Ronan’s POV
She runs like someone still expecting to be chased.
Not fast. Not reckless. Controlled. Every stride measured, every breath deliberate. She cuts through the pines on the north trail just before dawn, when the mist is thickest and the world is still half-asleep. She thinks no one sees her slip out of the lodge. She thinks the pack is still snoring behind closed doors.
She’s wrong.
I’ve watched her for weeks.
Not the way Darius watches, with heat and barely-leashed want. Not the way Kade watches, with strategy and quiet possession. I watch the way shadows watch: silent, patient, collecting pieces no one else notices.
The flinch when someone moves too quickly behind her.
The way her hand twitches toward her pocket when she thinks no one’s looking.
The faint bitter scent that clings to her even after she showers, herbal, chemical, suppressant. She’s still taking them. Small doses. Hidden. Probably tucked inside the lining of that old jacket she never takes off.
She doesn’t trust her own body yet. Doesn’t trust the pack with it either.
Today I follow.
Not close enough for her to catch my scent on the wind. Close enough to hear the soft rhythm of her breathing turn ragged when she thinks she’s alone. She stops at the small clearing where the stream cuts through moss-covered rocks. Drops to one knee. Pulls a tiny vial from her inner pocket.
The cork pops. She tips two drops onto her tongue, grimaces, swallows.
I step out from the trees.
She freezes.
Her head snaps up. Eyes wide, emerald catching the first gray light. For half a second she looks like prey—heart hammering, muscles coiled to bolt. Then she forces it down. Straightens slowly. Wipes her mouth with the back of her hand.
“Ronan,” she says. Voice steady. Too steady.
I don’t answer right away. Just walk closer. Slow. Deliberate. Letting her feel every footfall.
She doesn’t back up. Good.
But her pupils are blown wide. Pulse jumping at the hollow of her throat. Fear and something else. Something that makes her scent sharpen, sweet under the bitterness of the herbs.
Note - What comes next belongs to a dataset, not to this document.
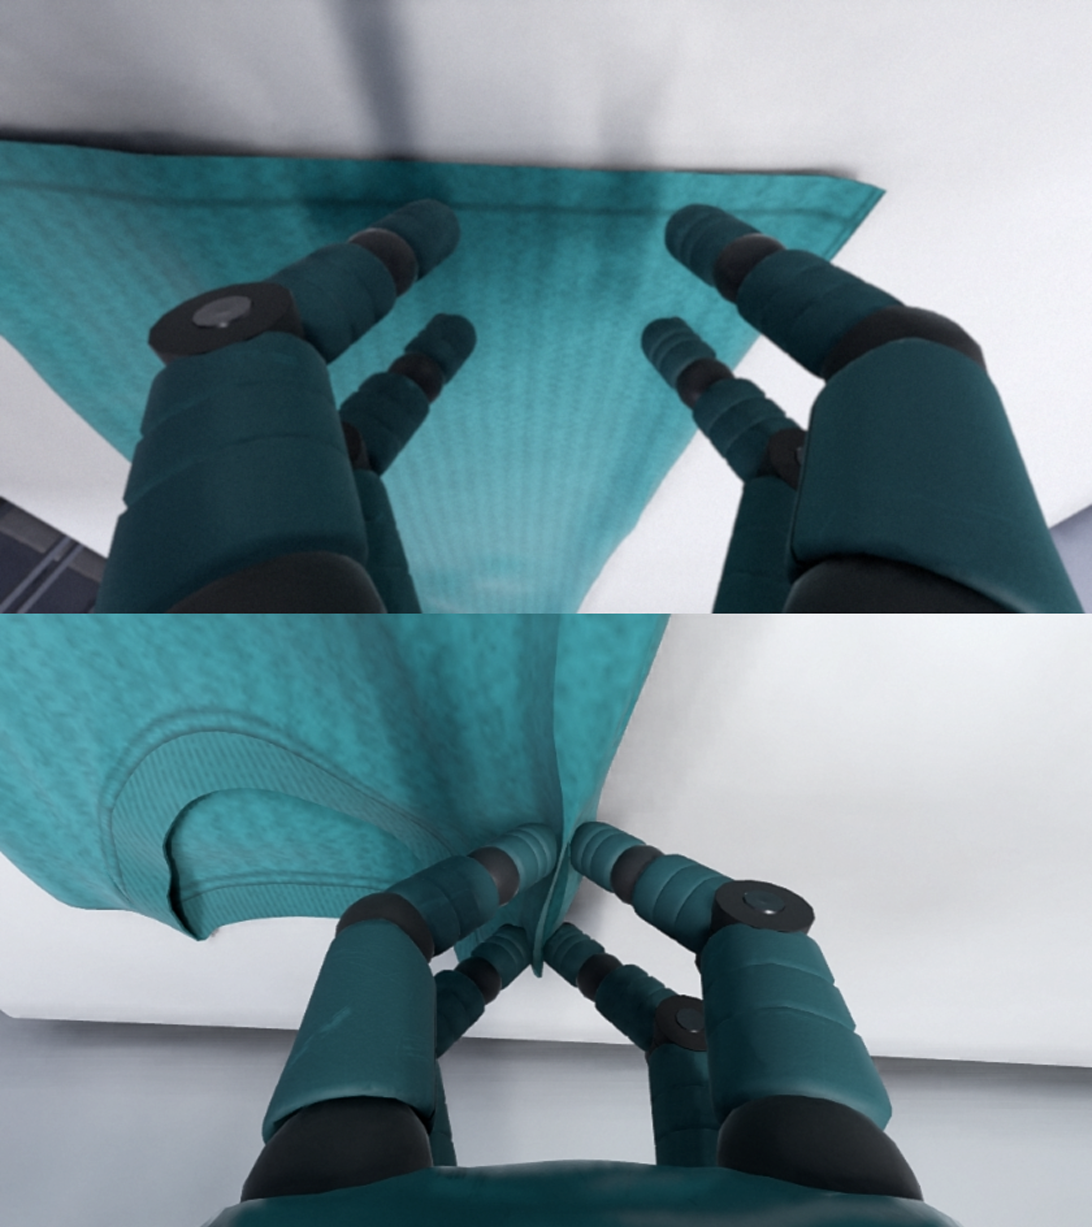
I stop a few feet away. Close enough she has to tilt her head to meet my eyes. Close enough I can see the fine tremor in her fingers when she tries to slip the vial back into her pocket.
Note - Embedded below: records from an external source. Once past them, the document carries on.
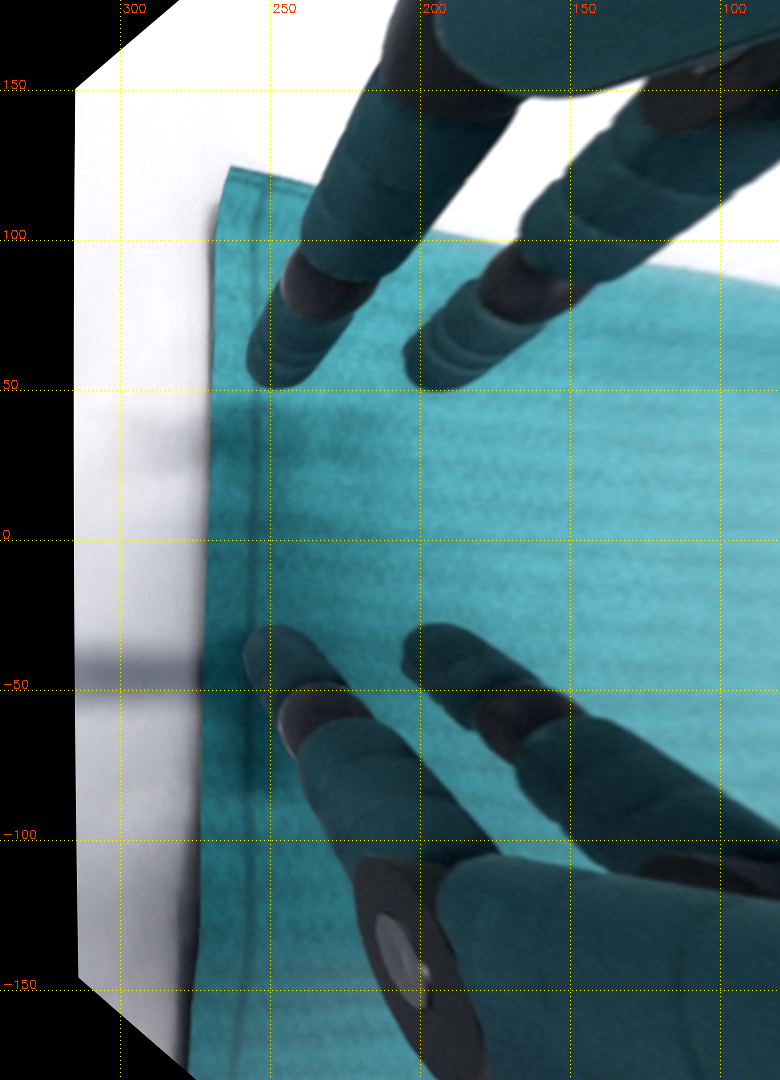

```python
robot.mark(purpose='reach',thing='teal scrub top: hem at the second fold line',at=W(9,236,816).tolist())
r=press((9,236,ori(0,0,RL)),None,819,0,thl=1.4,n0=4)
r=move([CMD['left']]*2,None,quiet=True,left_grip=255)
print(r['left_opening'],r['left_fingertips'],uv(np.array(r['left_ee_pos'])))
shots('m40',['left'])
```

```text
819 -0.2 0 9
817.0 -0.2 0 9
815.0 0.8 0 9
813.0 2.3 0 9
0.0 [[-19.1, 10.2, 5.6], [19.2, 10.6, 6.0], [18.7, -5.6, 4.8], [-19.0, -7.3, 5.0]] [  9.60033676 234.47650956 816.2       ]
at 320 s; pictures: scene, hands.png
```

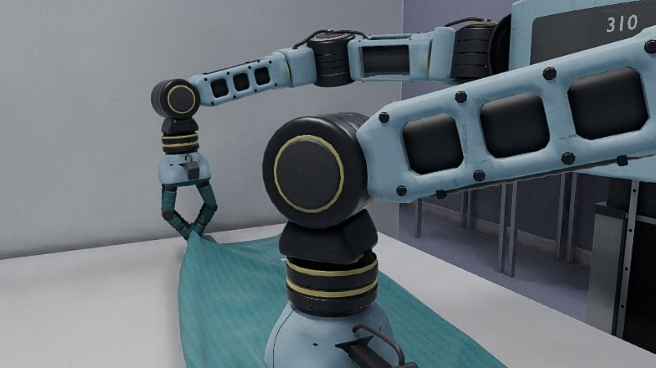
“You’re still taking them,” I say. Not a question.
Her jaw tightens. “I don’t know what you’re talking about.”
I tilt my head. “Liar.”
She flinches—just a flicker. Barely there. But I see it.
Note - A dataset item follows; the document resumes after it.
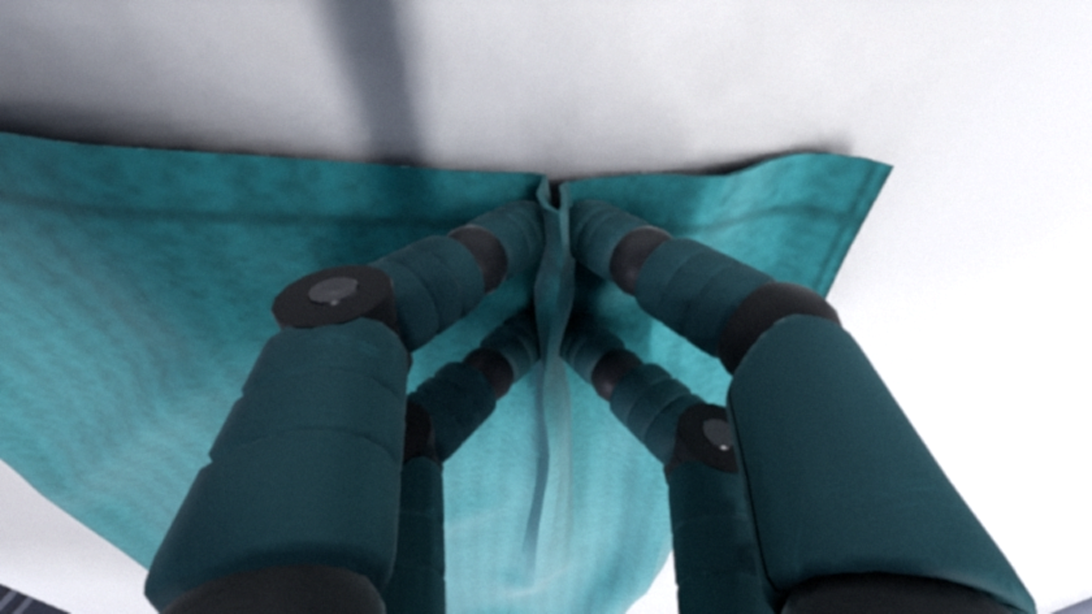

I circle her slowly. Not touching. Not yet. Just moving, letting the air shift around her. She turns with me, keeping me in sight. Smart. But every time her back is exposed for even a second, her shoulders tense.
“You flinch at sudden noises,” I continue. Low. Calm. “You check corners before you enter rooms. You wake up gasping three nights out of seven. You think we don’t hear it through the walls?”
Her breathing quickens. “I’m adjusting. That’s all.”
“Adjusting.” I stop behind her. Lean in just enough that my breath brushes the shell of her ear. “You’re medicating yourself into numbness so you don’t have to feel the shift coming. You’re still running, Lila. Just slower now.”
She shivers. Not from cold.
I step around to face her again. Her eyes are glassy, angry, afraid. Beautiful.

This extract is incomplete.